52 Films by Women Vol 9. 21. Freakier Friday (Director: Nisha Ganatra)
Pictured: Anna Coleman (Lindsay Lohan) gets freaky in front of her ex (Chad Michael Murray) in the family comedy sequel, 'Freakier Friday', written by Jordan Weiss and Elyse Hollander and directed by Nisha Ganatra. Still courtesy of Walt Disney Studios.
An outlier of summer movie releases, Freakier Friday is to date the
highest grossing film in 2025 solely directed by a woman. As of 15 September,
according to Box Office Mojo it has grossed $148,320,369 worldwide ($91,253,519
domestic). It is followed by two other summer releases, Materialists
($101,303,614) and the remake of I Know What You Did
Last Summer ($64,713,860). In fourth and fifth place are The
Salt Path ($20,906,667) and the German anthology sequel, Wunderschöner ($14,523,318)
co-written and directed by Karoline Herfurth; the original spawned a Polish
remake. These figures are important in an era in which women’s rights are being
squeezed, and women-directed movies are increasing surfacing on streaming rather
than in movie theatres, for example, The Astronaut written and
directed by Jess Varley. Before the year is out, award contenders like Hamnet and Die
My Love may enter the top five as well as, erm, Five Nights at Freddy’s
2 due in December. If women-directed films don’t compete in the
marketplace, then women don’t get a chance to have a career behind the camera,
and there’s a net loss to the quality of films that we see.
Freakier Friday’s success is
due to a number of factors. It is a sequel that both plays on nostalgia for the
2003 remake of the body swap comedy that starred Lohan and Lee Curtis yet is
suitably different because it doubles the number of characters affected. It’s a
party film, exuding female energy – set pieces include a food fight, surfing,
pickle ball and the inevitable climactic concert. There are multiple costume
changes, a pop soundtrack, a wedding that characters seek to stop (always a
plot favourite) and, at its heart, a thoroughly deglamourized Jamie Lee Curtis
throwing herself into slapstick comedy. Plus a cameo from Saturday
Night Live’s Chloe Fineman as an Australian dance instructor.

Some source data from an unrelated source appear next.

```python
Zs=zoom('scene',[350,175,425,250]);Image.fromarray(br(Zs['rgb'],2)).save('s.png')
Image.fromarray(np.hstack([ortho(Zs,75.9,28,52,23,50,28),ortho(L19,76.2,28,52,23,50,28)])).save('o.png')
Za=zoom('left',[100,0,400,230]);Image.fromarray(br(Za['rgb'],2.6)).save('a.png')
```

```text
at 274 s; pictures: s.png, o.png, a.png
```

Why Australian? It’s an accent, baby. Mostly, the film celebrates the
resilience of Los Angeles, a city that survived forest fires (acknowledged in
the end credits) and, at time of writing, is standing up to the current
destructive and divisive President of the United States, whose peaceful removal
from office can’t come soon enough.
There is one other element that may have drawn US audiences: to see the
full rehabilitation of Lee Curtis’ co-star Lindsay Lohan, a child actress who
transition into adulthood was marred by substance abuse and whose decline was
exploited by directors such as Paul Schrader in The Canyons, in which
Lohan was cast opposite a porn actor. While The Canyons represented
the dark side of LA, Freakier Friday effuses its
lighter side. The only substance abuse you see in this Disney Studios-produced
movie involves pastries.
Pictured: Anna (Lindsay Lohan) and Tess (Jamie Lee Curtis) submit to an ill-advised palm reading in the comedy sequel, 'Freakier Friday', written by Jordan Weiss and Elyse Hollander and directed by Nisha Ganatra. Still courtesy of Walt Disney Studios.

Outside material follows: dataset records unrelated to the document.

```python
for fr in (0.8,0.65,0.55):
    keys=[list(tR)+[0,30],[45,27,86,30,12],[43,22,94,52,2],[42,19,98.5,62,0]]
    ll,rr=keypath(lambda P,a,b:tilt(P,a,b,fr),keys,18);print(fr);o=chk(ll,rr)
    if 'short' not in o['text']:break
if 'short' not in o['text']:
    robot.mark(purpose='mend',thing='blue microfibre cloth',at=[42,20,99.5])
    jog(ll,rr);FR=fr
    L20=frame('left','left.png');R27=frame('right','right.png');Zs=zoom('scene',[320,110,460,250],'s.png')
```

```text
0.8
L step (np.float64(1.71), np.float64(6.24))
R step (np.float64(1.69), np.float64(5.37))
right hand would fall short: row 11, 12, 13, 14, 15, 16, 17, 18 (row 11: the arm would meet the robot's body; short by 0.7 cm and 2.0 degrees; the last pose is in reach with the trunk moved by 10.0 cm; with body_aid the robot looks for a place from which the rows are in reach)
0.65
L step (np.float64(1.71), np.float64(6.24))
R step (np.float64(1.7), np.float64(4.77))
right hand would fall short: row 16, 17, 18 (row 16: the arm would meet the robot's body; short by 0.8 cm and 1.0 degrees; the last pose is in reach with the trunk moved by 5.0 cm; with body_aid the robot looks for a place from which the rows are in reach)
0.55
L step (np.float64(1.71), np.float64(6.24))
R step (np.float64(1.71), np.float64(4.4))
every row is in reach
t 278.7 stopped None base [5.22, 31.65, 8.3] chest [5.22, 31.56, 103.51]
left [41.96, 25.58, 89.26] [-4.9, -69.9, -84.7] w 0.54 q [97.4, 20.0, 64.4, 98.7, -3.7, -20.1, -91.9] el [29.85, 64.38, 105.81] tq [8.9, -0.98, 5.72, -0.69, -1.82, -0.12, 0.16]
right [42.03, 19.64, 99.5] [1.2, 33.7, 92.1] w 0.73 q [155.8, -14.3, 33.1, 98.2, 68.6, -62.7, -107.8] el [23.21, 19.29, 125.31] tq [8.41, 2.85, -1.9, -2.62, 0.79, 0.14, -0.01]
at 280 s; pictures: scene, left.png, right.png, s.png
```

Director Nisha Ganatra (Late Night, The High Note, episodes of the TV series Transparent) begins the film in energetic, pacy style that sets up tensions between three generations of a Los Angeles. There’s single mother music producer Anna Coleman (Lohan) is hammering on the door of her teenage daughter, Harper (Julia Butters, like Lohan a child actor maturing into adulthood) giving her twenty- and ten-minute warnings while on the phone to her psychologist mom Dr Tess (Lee Curtis), who has volunteered to drive her daughter to school. Both women negotiate boundaries that apply to modern parents. Anna won’t go in her daughter’s room. Tess seeks consent (of a sort) to interfere. By the time Anna enters the room and discovers that Harper is out surfing, Tess arrives. As a ‘compromise’ both women take Harper to school, entreating her to ‘make good choices’, a line from the 2003 film. All three women challenge convention in their own way, Dr Tess’ new book, ‘Rebelling with Respect’, summarising the film’s ‘gloves on’ approach, that is, shake things up, but don’t hurt people. Harper has a problem with her lab partner, Lily (Sophia Hammons), a Filipino-Brit who resembles a glamour model and boasts having a boyfriend in Paris. Lily won’t help with the chemistry experiment, being too self-absorbed, ignoring warnings that the materials being used are hazardous. Predictably, she absently creates a liquid reaction that oozes out of the classroom. Even more predictably, their parents are called in. In front of the principal’s office, noted chef Eric (Manny Jacinto) and frazzled record producer Anna meet and fall in love. They are both single. The Principal is single. The latter even arranges Eric and Anna’s first date. Before long, they are engaged, subject to a photo montage and are shortly to be married. Meanwhile, Anna’s star client, Ella (Maitreyi Ramakrishnan) is having a total meltdown, having been dumped by text – and hit single – by her boyfriend, Trevor, singing that his new love is better than the last one (the song title has ‘brackets Ella’). Ella doesn’t want to sing any of her songs. When she discovers a track by Anna, she asks to perform it instead.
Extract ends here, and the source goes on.